Le ministre auquel Abbas se référait était Anwar Gargash, ministre d’Etat aux Affaires étrangères émirati, ont indiqué trois responsables palestiniens au Times of Israel. Gargash avait tenu ces propos lors d’une rencontre des ministres arabes des Affaires étrangères, ont-ils noté.
Et dans l’enregistrement d’un entretien téléphonique qui a fuité au mois de novembre, Jabril Rajoub, une haute personnalité du Fatah, a accusé le prince Mohammad bin Zayed de tenter de promouvoir la vision de l’administration Trump de la paix israélo-palestinienne.
« La personne qui dirige le dossier est Mohammad bin Zayed, » a dit Rajoub à un responsable du Hamas, Husam Badran, au cours de l’appel téléphonique, se référant au plan de l’administration Trump.
Les Palestiniens s’opposent avec véhémence aux initiative de paix américaines et ils ont juré de ne pas seulement s’intéresser au plan de paix que les Etats-Unis vont rendre public.
Pourquoi les relations sont-elles aussi médiocres ?
Mais au cœur de la faiblesse des liens tissés entre les EAU et les Palestiniens, il y a Mohammad Dahlane, l’un des plus grands adversaires d’Abbas.
Dahlane, ancien chef de la sécurité qui a été accusé d’avoir tenté de renverser le leader de l’AP, a fui la Cisjordanie en 2011 après un raid des forces de l’Autorité palestinienne à son domicile, à proximité de Ramallah.
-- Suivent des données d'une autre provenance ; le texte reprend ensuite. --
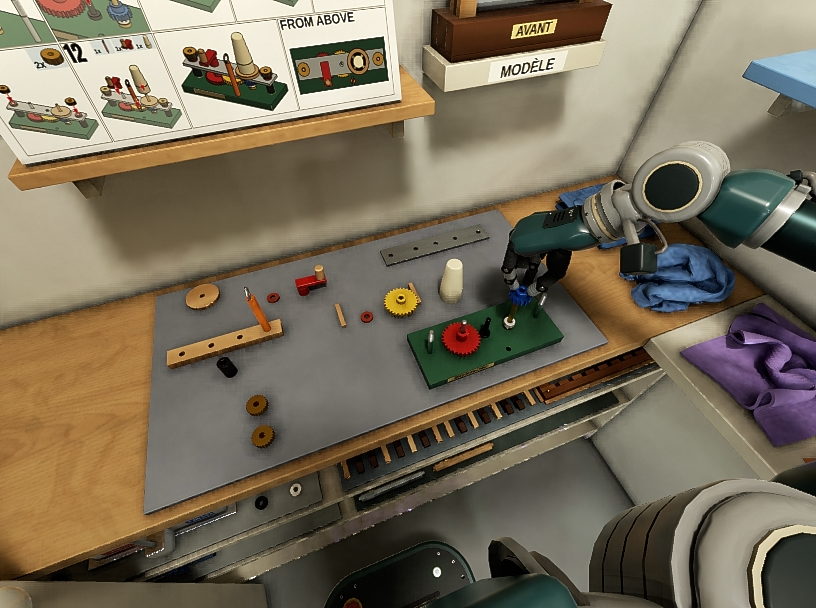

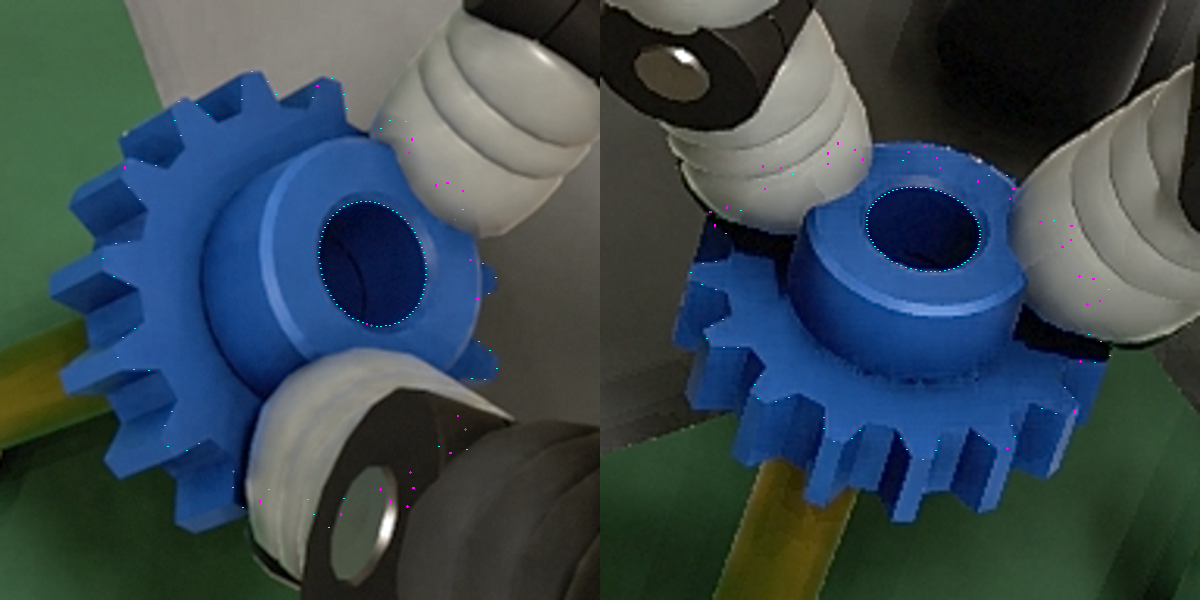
Il s’est ensuite installé à Abu Dhabi et il est devenu rapidement un proche conseiller du prince émirati.
« Le conflit entre les EAU et l’Autorité palestinienne est lié à l’adoption et à l’accueil de Mohammad Dahlane aux Emirats arabes unis », explique Jihad Harb, analyste et chercheur palestinien.
Depuis qu’il s’est installé aux Emirats, Dahlane est devenu l’un des critiques les plus féroces d’Abbas, le fustigeant pour la consolidation de son autorité au sein du Fatah, de l’AP et de l’OLP.
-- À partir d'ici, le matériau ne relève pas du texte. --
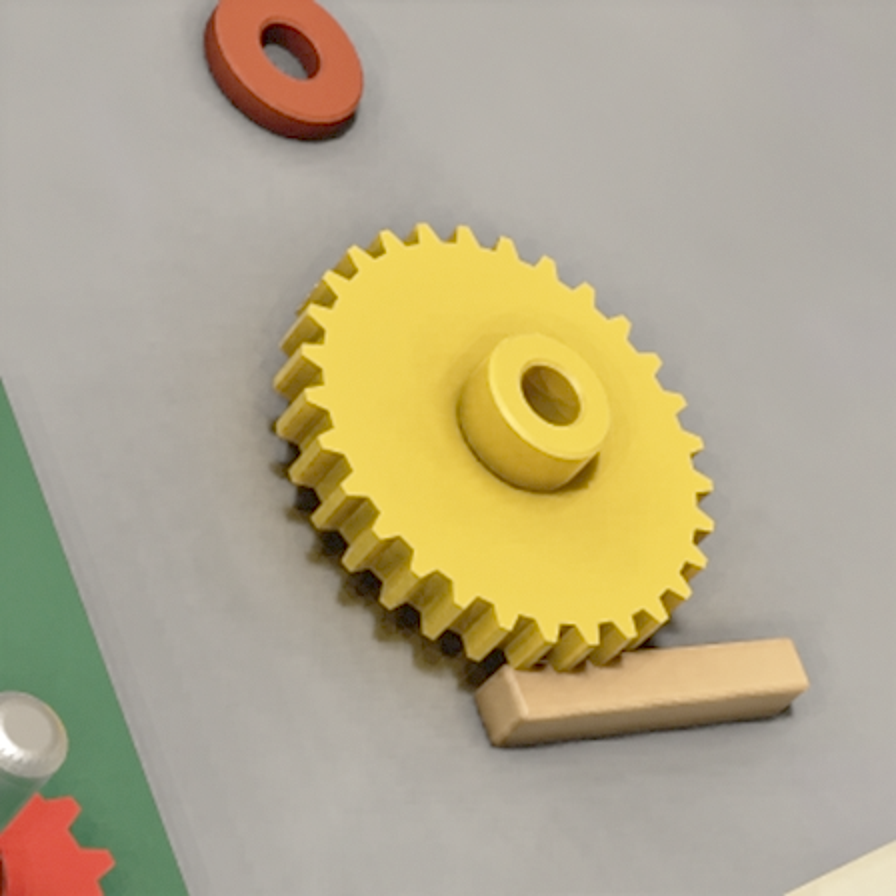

A Ramallah, Abbas a pour sa part été de plus en plus outré par le rôle confié à Dahlane par Abu Dhabi et par ses tentatives de détruire son influence dans la politique palestinienne.
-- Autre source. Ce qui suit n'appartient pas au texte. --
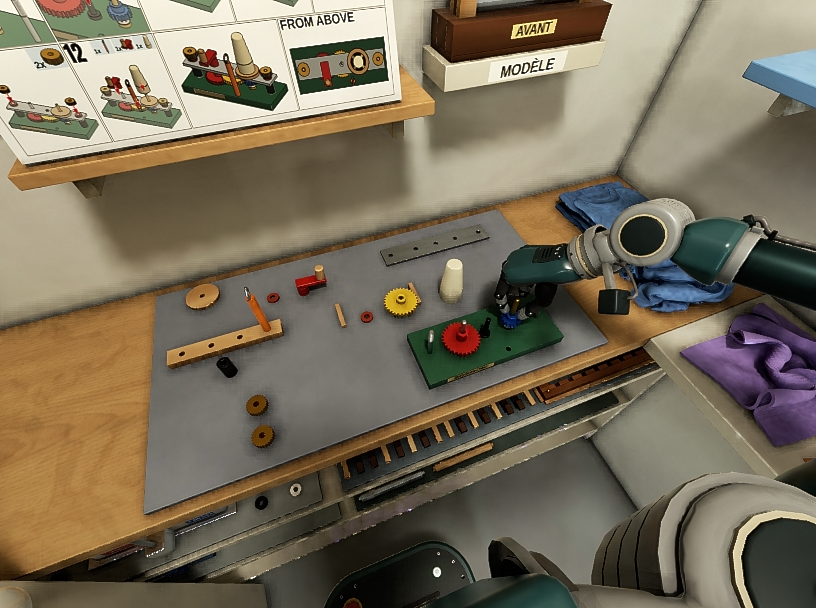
Au dernier congrès du Fatah, en 2016, Abbas et les responsables palestiniens de Ramallah se sont assurés que Dahlane et un grand nombre de ses alliés ne seraient pas présents, les excluant ostensiblement et réduisant ainsi leur poids dans les processus décisionnaires de la formation.
« Les relations entre les EAU et l’AP sont médiocres depuis que les Emirats ont adopté Dahlan », explique Ziyad Iyad, professeur de sciences politiques à l’université Al-Quds. « Mais les relations entre les deux ont commencé à se détériorer substantiellement il y a à peu-près quatre ans, quand Abu Dhabi a commencé à ouvrir les portes de l’Egypte à Dahlane ».
Au cours des dernières années, les services de renseignement égyptiens ont reçu Dahlane. Ils l’ont également parfois autorisé à apporter sa contribution aux affaires palestiniennes et en particulier à celles qui concernant Gaza.
En 2017, l’Egypte a même permis à Dahlane de jouer un rôle dans l’envoi de millions de dollars émiratis à Gaza pour promouvoir les efforts sociaux de réconciliation.
« Avec l’aide des EAU, Dahlane a eu un rôle dans les relations égypto-palestiniennes », affirme Iyad. Abbas a considéré cela comme une interférence directe dans les affaires palestiniennes internes, comme un effort visant à promouvoir une alternative à son leadership ».
Et avec Dahlan et les Emirats arabes unis dans la même équipe, l’effondrement des liens entre les Palestiniens et les Emirats arabes unis ne peut probablement qu’empirer.